Accuracy and resolution power of aerosol-derived airway morphometry in a simple lung model.

Aerosol-derived airway morphometry (ADAM) uses sedimentational deposition of monodisperse aerosol particles during breathhold to estimate intrapulmonary air-space dimensions. To determine the accuracy and resolution power of this technique a simple physical lung model comprised of uniform glass beads was investigated. Using the chordlength model, aerosol recovery from this porous medium was calculated by computer simulation of the geometrical structure of air-spaces between glass beads. The results of this calculation were then compared with experimental data: Calculated and measured air-space dimensions differ less than 2% for particles with diameters above about 1 micron. The measured air-space dimension can be described geometrically by the mean chordlength of the porous medium. To estimate the resolution power of ADAM, a defined change in air-space dimensions represented by a horizontal air slit was introduced into the porous medium.
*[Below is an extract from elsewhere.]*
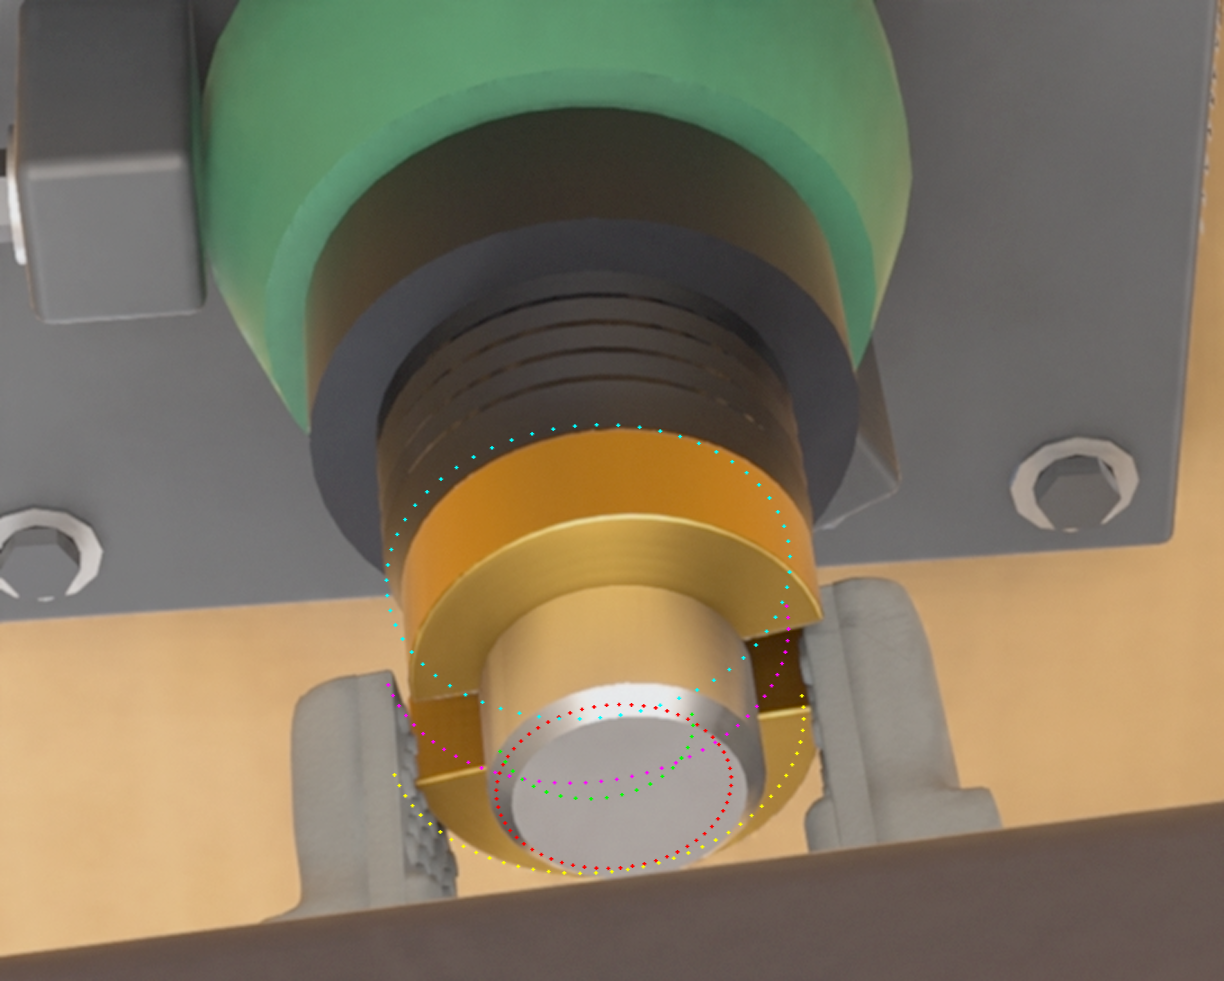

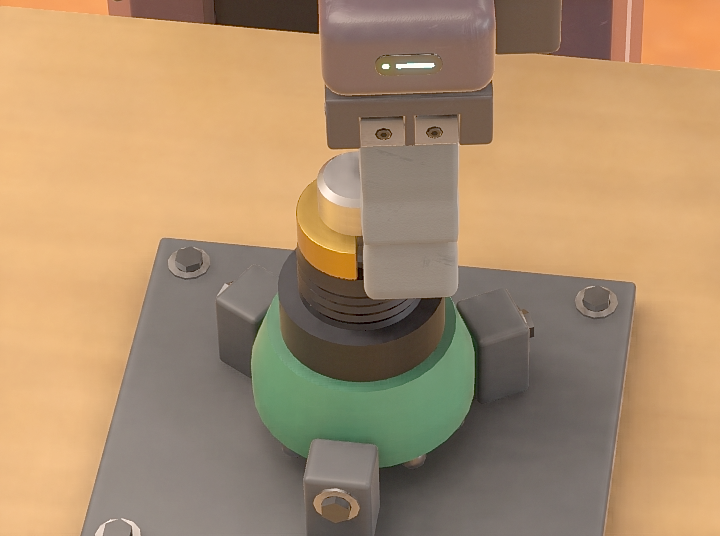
This air slit induces a marked increase of measured air-space dimensions. The volumetric width of this increase is the higher the deeper the slit is situated within the medium. Intercomparison of these data with the results of aerosol bolus dispersion measurements suggests that the resolution power of ADAM is decreased by the same mechanisms that increase dispersion of aerosol boluses, demonstrating the close relationship between both methods.